Una política sin complejos
Atenazada entre el ‘Nuevo Mundo’ y el ‘Imperio del Medio’, Europa debe definir su propia estrategia
La Unión Europea está nerviosa. Acaba de salir de 10 años de crisis y crecimiento larvado y ya está afrontando una desaceleración económica. Los europeos observan, asombrados, la disputa comercial entre Washington y Pekín y la frecuencia con la que cambia de opinión el inquilino de la Casa Blanca. Y lo ven como un problema. Lógico. Todo lo que puede obstaculizar el crecimiento del comercio internacional se percibe desde este lado del Atlántico como una amenaza casi existencial, que se añade a la perspectiva de un Brexit sin acuerdo y de elecciones anticipadas en Italia, que pueden dar plenos poderes a la Liga y a su líder, Matteo Salvini.
Nos gusta detestar a Trump, entre otras cosas, porque no tiene ningún respeto a sus aliados europeos. Hace planear la amenaza de los aranceles a los coches alemanes y ya ha advertido que su Administración consideraría la flexibilización de la política monetaria europea, prevista a partir de septiembre, como un intento de manipular el tipo de cambio del euro.
Casi parece que olvidamos que tenemos en común los mismos motivos de queja contra China: las subvenciones a las empresas y la estrategia de dumping, las transferencias de tecnologías impuestas a las empresas occidentales, la negativa a abrir los mercados públicos... Pero, por más que la UE califique a China de “rival estratégico”, no está claro que eso cambie nada.
Queda bien oponer el multilateralismo europeo al “proteccionismo” del presidente estadounidense. Pura retórica. Lo que pasa es que nosotros no tenemos medios para aplicar el método Trump.
Las políticas de devaluación interna condenan a Europa a un crecimiento débil y a una mayor dependencia del resto del mundo
¿Quiere eso decir que, frente a China, la UE no tiene más remedio que perseguir el diálogo constructivo en marcha desde hace 20 años, pero que ha dado escasos resultados, muy alejados de la reciprocidad que reclaman los europeos?
No nos engañemos: Pekín ha jugado con inteligencia, aprovechando la globalización comercial para acelerar su desarrollo económico y tecnológico. Y cuesta creer que los europeos puedan convencer a China de que abandone un modelo económico que le ha ido tan bien.
Por su parte, el método Trump, el de la coacción, no parece tampoco más eficaz. Aunque la situación actual pueda recordar a la Guerra Fría, China se ha hecho demasiado fuerte para acabar excluida, como acabó la URSS hace 30 años.
No vamos a ser tan ingenuos como para creer que la imposición de aranceles basta para revitalizar la industria estadounidense, tal como promete Trump a sus electores del Cinturón Oxidado.
Para la UE, atrapada entre una China que airea abiertamente su poderío y los Estados Unidos de Donald Trump, la firma de tratados de libre comercio a diestro y siniestro no constituye una solución estratégica creíble. Al contrario, la Unión debe plantearse la relevancia de su propio modelo económico.
En primer lugar, porque la ralentización de las transacciones internacionales es anterior a los conflictos comerciales de los dos últimos años. Esta tendencia denota, según un estudio reciente del Banco de Pagos Internacionales, una “disminución de las cadenas de valor”. ¿Pero será duradera? Probablemente. En la duda, más vale suponer que sí.
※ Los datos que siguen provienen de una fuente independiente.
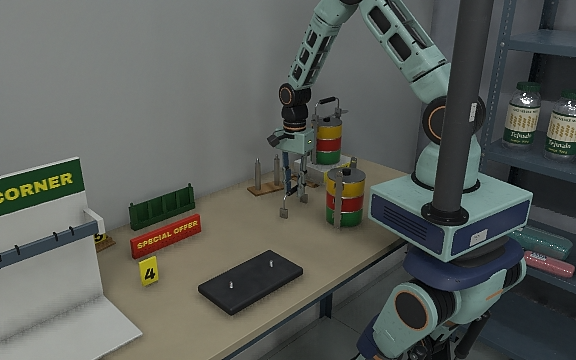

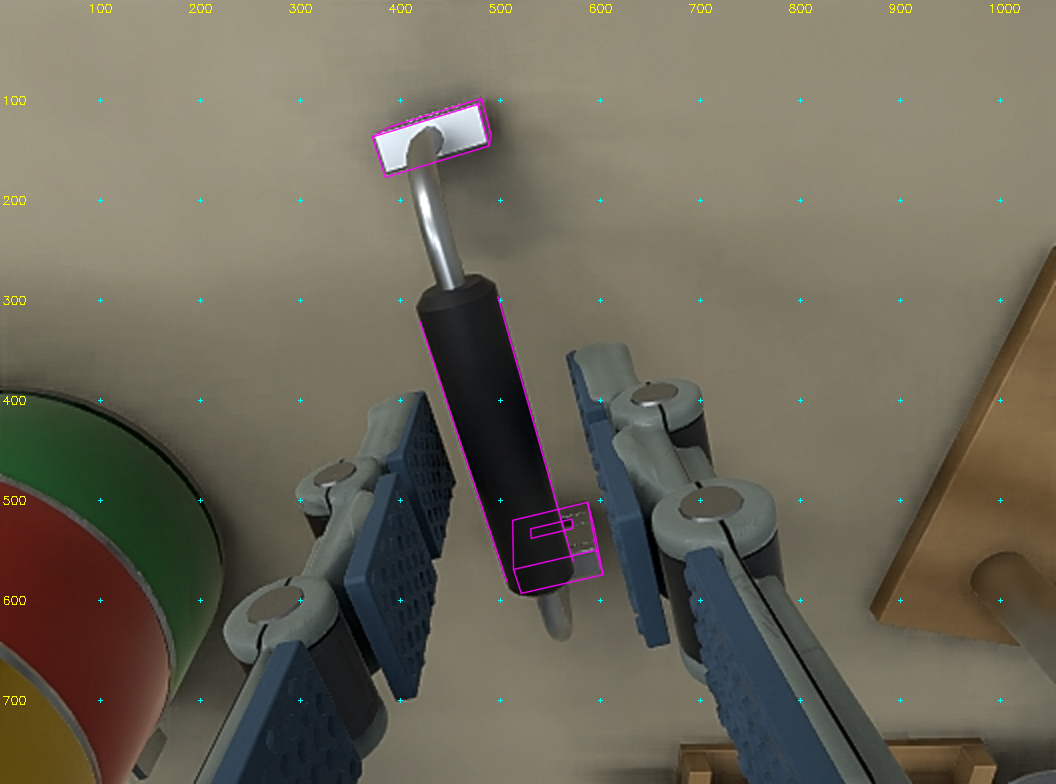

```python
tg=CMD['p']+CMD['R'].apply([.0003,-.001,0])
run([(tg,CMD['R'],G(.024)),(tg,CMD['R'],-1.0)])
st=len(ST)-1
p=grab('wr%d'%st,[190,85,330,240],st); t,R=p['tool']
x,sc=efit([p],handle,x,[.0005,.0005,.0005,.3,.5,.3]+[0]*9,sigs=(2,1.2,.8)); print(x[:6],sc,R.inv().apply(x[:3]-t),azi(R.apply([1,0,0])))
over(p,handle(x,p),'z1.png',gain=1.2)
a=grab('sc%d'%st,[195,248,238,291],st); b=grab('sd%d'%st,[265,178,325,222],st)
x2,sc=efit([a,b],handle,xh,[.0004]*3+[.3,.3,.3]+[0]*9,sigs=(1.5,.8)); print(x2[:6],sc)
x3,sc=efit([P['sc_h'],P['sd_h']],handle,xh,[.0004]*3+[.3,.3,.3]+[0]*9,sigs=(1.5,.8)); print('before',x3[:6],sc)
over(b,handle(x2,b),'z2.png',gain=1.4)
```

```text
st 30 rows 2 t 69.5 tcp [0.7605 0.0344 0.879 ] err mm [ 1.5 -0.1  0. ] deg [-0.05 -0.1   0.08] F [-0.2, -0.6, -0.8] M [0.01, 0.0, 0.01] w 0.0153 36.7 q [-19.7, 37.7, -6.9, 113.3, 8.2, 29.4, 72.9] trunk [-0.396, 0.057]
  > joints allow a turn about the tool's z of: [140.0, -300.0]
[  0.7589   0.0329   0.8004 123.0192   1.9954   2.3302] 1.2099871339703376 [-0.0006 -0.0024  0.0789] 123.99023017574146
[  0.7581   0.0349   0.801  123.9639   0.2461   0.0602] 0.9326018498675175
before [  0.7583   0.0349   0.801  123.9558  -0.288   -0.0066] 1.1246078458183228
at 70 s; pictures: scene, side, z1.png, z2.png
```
En otras palabras: que, incluso aunque Washington y Pekín acordasen rápidamente un armisticio, habría pocas probabilidades de asistir a un nuevo auge del comercio mundial.
Sobre todo, los europeos deben reconocer que, para garantizar la futura prosperidad del Viejo Continente, el eje de la política económica no debe ser la reducción de los déficits presupuestarios ni la flexibilización del mercado de trabajo, sino la renovación industrial.
Las políticas de devaluación interna condenan a Europa a un crecimiento débil durante mucho tiempo y a una mayor dependencia respecto al resto del mundo. Y, si no se ofrecen perspectivas a las empresas europeas, estas no invertirán aquí, sino que irán a buscar el crecimiento en otras partes del mundo.
Lo que necesita Europa es una política industrial ambiciosa y sin complejos, que aúne el apoyo a la investigación y el desarrollo, la preferencia en los mercados públicos, la fiscalidad y, en caso necesario, la protección comercial o el accionariado público.
No se trata de emprender una guerra, ni contra Estados Unidos ni contra China, sino de dotarnos de los medios necesarios para asegurar nuestra independencia económica, tecnológica y política y, de esa forma, defender y promover nuestros valores. Si no lo hacemos, la Unión se hundirá inexorablemente en la insignificancia. Y en Viejo Continente, en la dependencia.
Dominique Berns es periodista especializado en temas económicos.
Traducción de María Luisa Rodríguez Tapia.